Deep-water Reservoirs:
Lessons Learned from Exploration and
Production
By Rod Sloan
What
can we learn about deep-water reservoirs
from fields currently in production?
In frontier and immature deep-water provinces,
where well data are scarce, seismic coverage
is patchy and risks are high, explorationists
are increasingly turning to analogue
provinces and fields for guidance in
predicting trap configuration, reservoir
character and production performance.
Development strategies can also benefit
from the experiences - and mistakes -
of other operators in deep-water fields.
Such an empirical approach has been adopted
by C&C Reservoirs Ltd in an ongoing
global review of the exploration and
development characteristics of nearly
100 deep-water fields. Here, 'deep-water'
denotes the environment of reservoir
deposition rather than the bathymetry
of the present-day field location.
The
studied fields have a wide geographic
distribution, with 40 from North America,
34 from the UK and Europe, 10 each from
Latin America and Africa and three from
the Far East. A total of 30 different
basins are covered that are grouped into
three main types: passive-margin basins
(e.g., Gulf of Mexico, Campos and Lower
Congo basins), transform-margin basins
(e.g., Los Angeles, Bredasdorp and Sabah
basins), and intracontinental basins
(e.g., Central North Sea, Gulf of Suez
and Carnarvon basins). By comparing the
key characteristics of deep-water fields
in these three basin types, important
exploration and development lessons can
be learned that can be applied to prospects
and new discoveries.
Focusing
initially on deep-water fields in passive-margin
basins, recurring patterns of trapping
and reservoir architectural styles are
recognized.

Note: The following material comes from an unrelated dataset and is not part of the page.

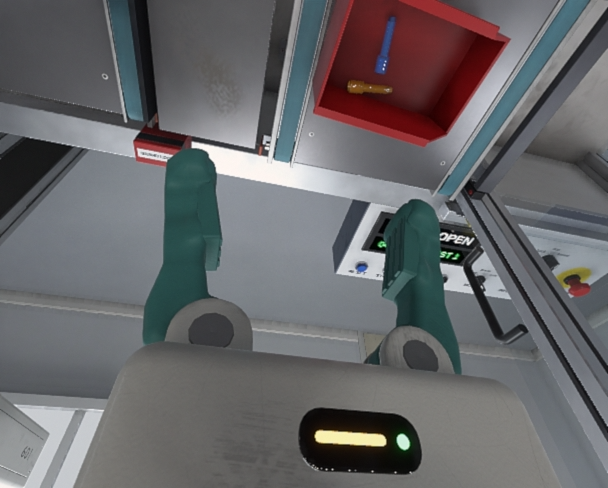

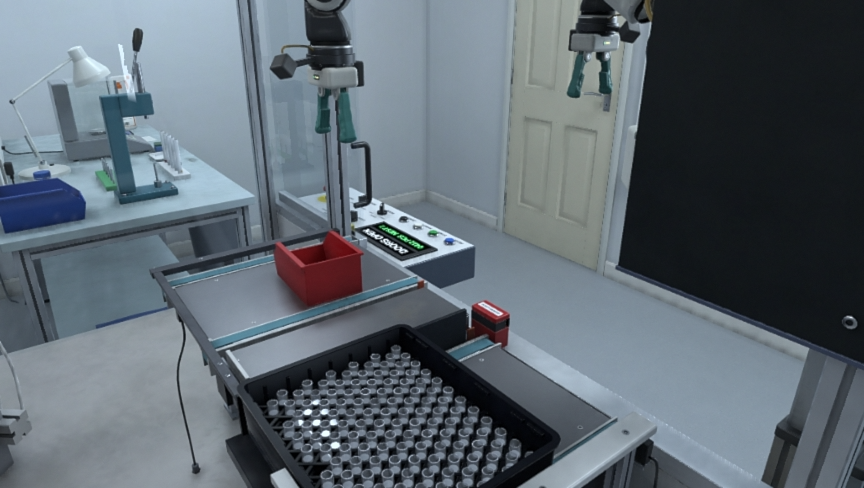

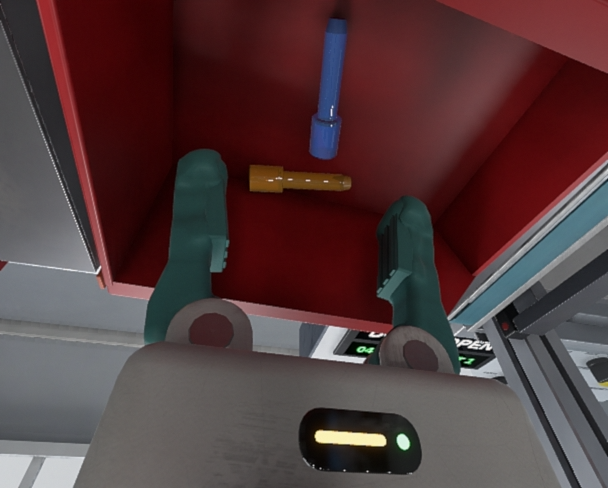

Overwhelmingly, passive-margin
fields are contained in combination structural-stratigraphic
traps, with 80% showing some element
of stratigraphic closure, principally
depositional pinch-out, which generally
tends to diminish in importance upslope
with increasing structuration and sand
occurrence. Basinwide mobile substrate
(salt or shale) thickness controls regional
deformation style, the likelihood of
structural trapping and reservoir distribution.

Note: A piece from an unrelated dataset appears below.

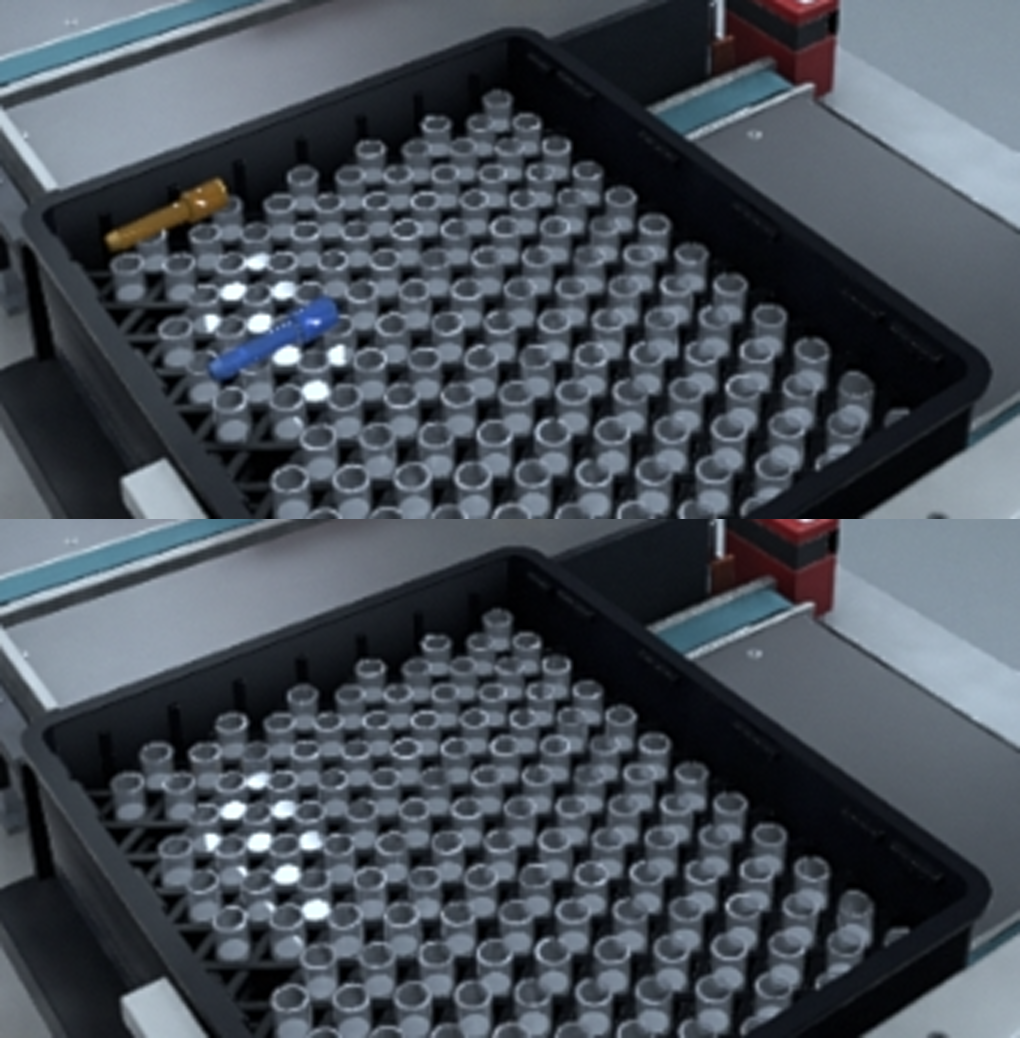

Among the studied fields, six principal
deep-water reservoir types are recognized,
whose abundance varies across the continental
slope: (1) channel-dominated reservoirs,
which are commonest on the middle slope;
(2) sheet-dominated reservoirs - middle-lower
slope; (3) leveed-channel reservoirs
- upper slope; (4) canyon-fill reservoirs
- upper slope-shelf; (5) debrite reservoirs
- upper slope; and (6) contourite reservoirs
- lower slope-abyssal plain.
The
studied fields indicate that development
strategies and recovery efficiencies
in deep-water reservoirs are controlled
primarily by hydrocarbon type, sand-body
connectivity, reservoir permeability
and natural drive mechanism. The presence
of strong aquifer drive in conventional-oil
fields leads to higher recoveries and
may obviate the need for water injection
facilities that are extremely costly
in deep-water locations. Deep-water reservoirs
with solution-gas drives and those with
primary gas caps yield lower ultimate
recoveries. Aquifer drive tends to be
weak where individual sand volumes are
small, faulting is intense and/or reservoirs
are, or have been, deeply buried. The
high porosities (commonly >25%) of
most deep-water reservoirs, particularly
in passive-margin basins, yield high
well potentials, but control of production
of these poorly consolidated sands is
often key to optimizing well recoveries,
especially where oils are viscous. Although
few extended-reach horizontal wells have
so far been drilled, there is no technological
barrier to their drilling in ultra-deep
waters and they are likely to prove essential
for maximizing recovery from variably
interconnected deep-water reservoirs.